When U.S. Immigration and Customs Enforcement (ICE) operations come to town it can create a landscape of fear, chilling commerce and school attendance, and now, new research shows it affects childcare workers.
A team from the University of Vermont, Yale University, Arizona State University, and American University examined how changes in ICE tactics between 2023 and 2025 has influenced the childcare workforce—a vital sector of the economy that employs nearly one million workers across the country and generates $7.2 billion in quarterly wages and is comprised of roughly 20% immigrant labor.

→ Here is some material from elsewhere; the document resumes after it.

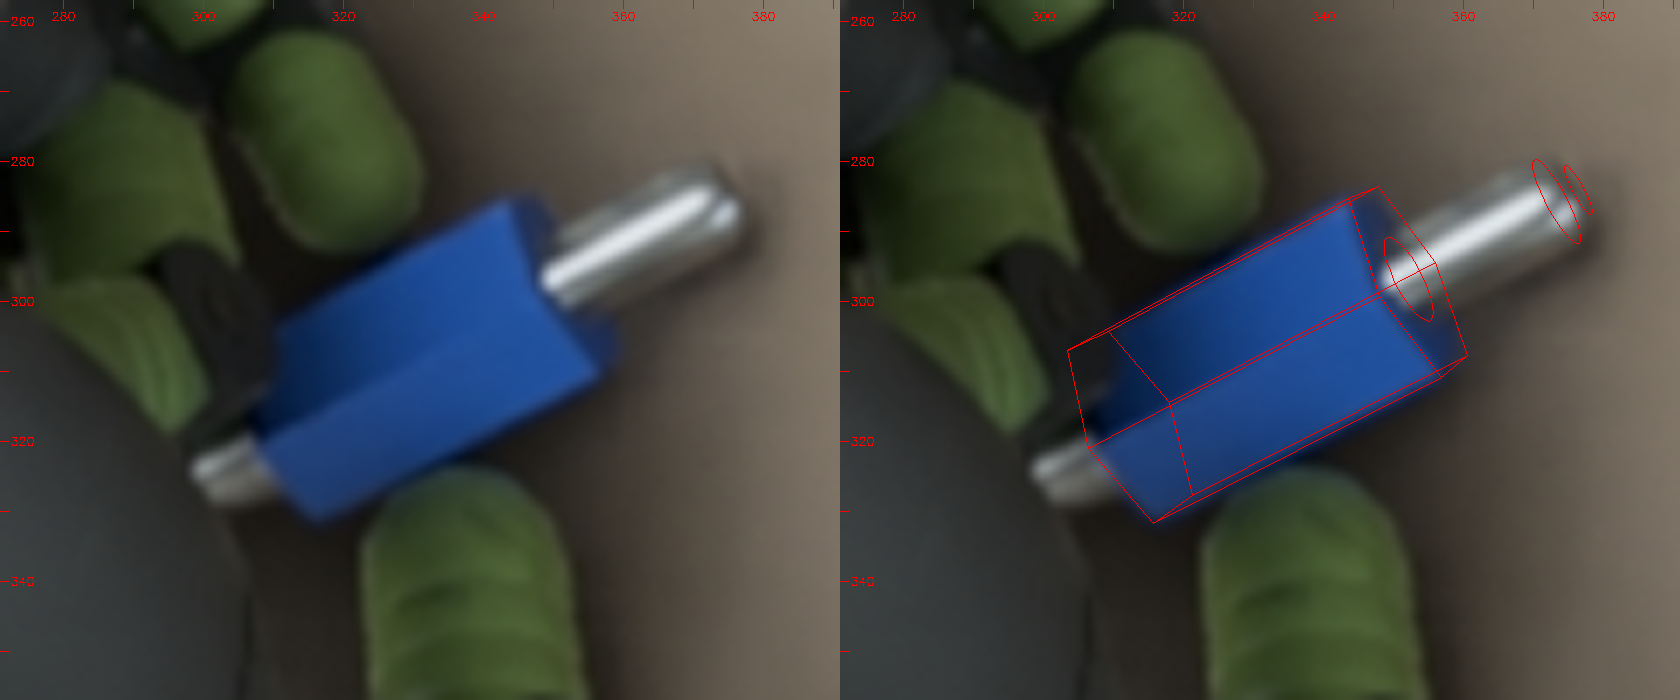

The study will be published in the Proceedings of the National Academy on May 22.
"When ICE enforcement intensified, the formal childcare sector lost capacity: centers reduced enrollment, closed classrooms, and in some cases shut down entirely," says lead author Erkmen Aslim, an assistant professor of economics at the University of Vermont. "That has real consequences for American families, particularly working mothers, who rely on stable, affordable childcare to hold down jobs."
The study finds that increased ICE activity led to significant declines in employment among immigrant women, particularly those working in more regulated and publicly visible settings, such as childcare centers. This population is more likely than their native-born peers to hold advanced certifications, and the researchers found limited evidence that immigrant workers are being broadly replaced by native-born workers.

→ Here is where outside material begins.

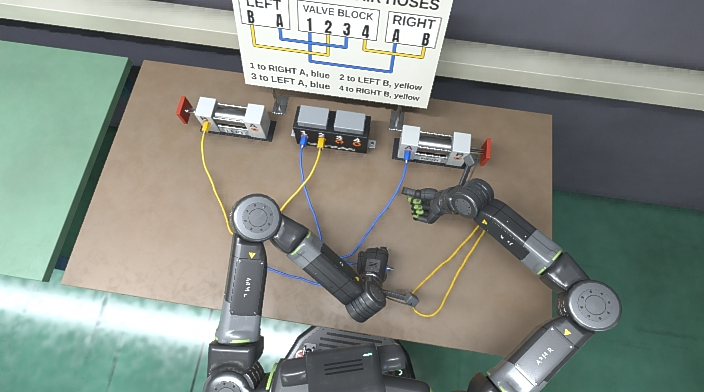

The team also found that significant labor shifts among childcare workers towards private household childcare—sites that are less regulated and typically have fewer protections for workers and more volatile wages. According to the researchers, this may negatively affect both childcare workers and the families who rely on them.

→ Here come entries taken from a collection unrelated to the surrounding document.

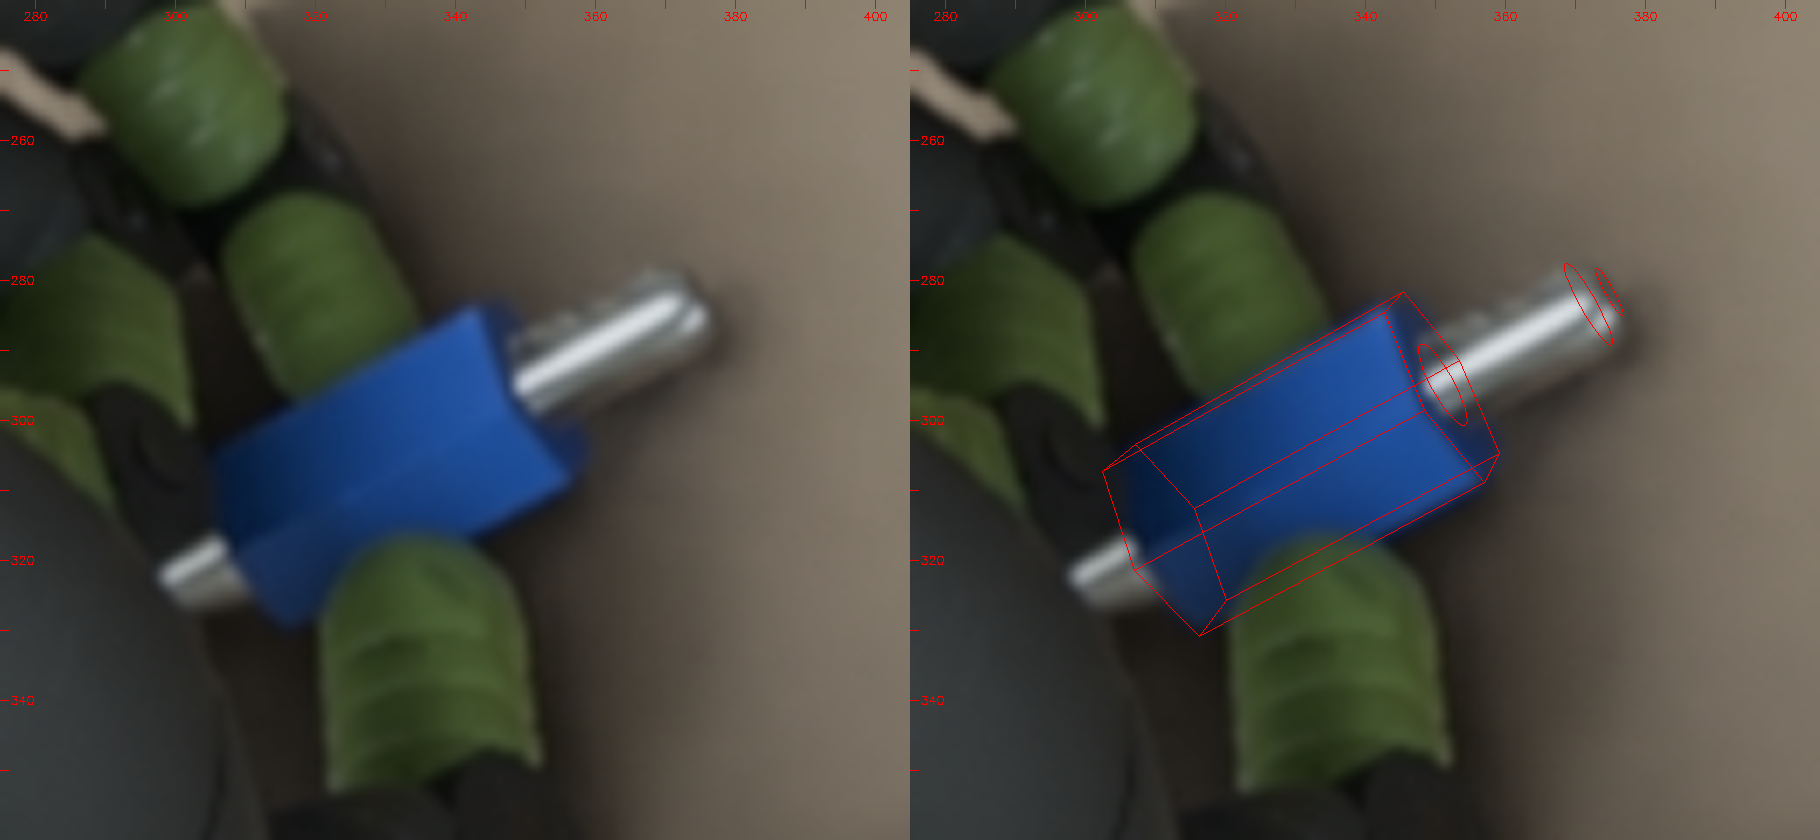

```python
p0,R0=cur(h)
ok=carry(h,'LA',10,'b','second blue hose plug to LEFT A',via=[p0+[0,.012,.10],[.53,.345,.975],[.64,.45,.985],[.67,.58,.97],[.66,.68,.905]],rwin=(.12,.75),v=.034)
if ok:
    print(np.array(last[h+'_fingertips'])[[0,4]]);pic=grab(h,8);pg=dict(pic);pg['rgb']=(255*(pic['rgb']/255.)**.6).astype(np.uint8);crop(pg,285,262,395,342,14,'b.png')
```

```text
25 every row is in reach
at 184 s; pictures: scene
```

"Reallocation into less-regulated household care likely reduces the average quality and stability of care, given that center-based settings are subject to licensing, staff-to-child ratios, training requirements, and curricular standards that home-based arrangements typically are not," Aslim explains. "This is an industry that already operates with high turnover and chronic staff shortages, so it has very little slack to absorb a shock of this kind."
Overall, the results show that immigration enforcement reshapes not only the size but also the structure of the childcare workforce, with important potential implications for families, childcare workers, and labor markets.
To conduct the study, the researchers analyzed monthly Current Population Survey reports, comparing them with ICE arrest records from the Deportation Data Project. The data showed upticks in enforcement activity coincided with employment drops in childcare centers and increases in employment in private households. These effects strengthened markedly after early 2025, a period characterized by a sharp rise in ICE arrests and heightened public attention to immigration enforcement. Areas previously considered off-limits become targets, including schools and daycare centers.
The authors of the study, including Janet Currie, the David Swensen Professor of Economics at Yale, write it may also drive up the cost of care as centers lose staff and potentially children from mixed status homes whose families pull them from care. Moreover, the families least able to afford to make private arrangements could bear the brunt as center-based classrooms shrink. And the study likely represents a conservative undercount of the impacts of ICE enforcement on the childcare sector since it relies on some of the people most at risk of being detained by ICE officials to fill out a survey.
Aslim stresses that changes in the childcare sector have a ripple effect across the labor market, particularly for lower- and middle-income parents who are less able to absorb the impact of rising costs and day-to-day uncertainty. In short, problems in the childcare sector are problems for everyone.
"The workforce that cares for young children in this country is deeply intertwined with the foreign-born labor force, and disruptions to that workforce show up as fewer childcare slots, higher prices, and harder choices for parents," Aslim says. "The takeaway is that immigration policy is, in a very practical sense, also childcare policy and family policy."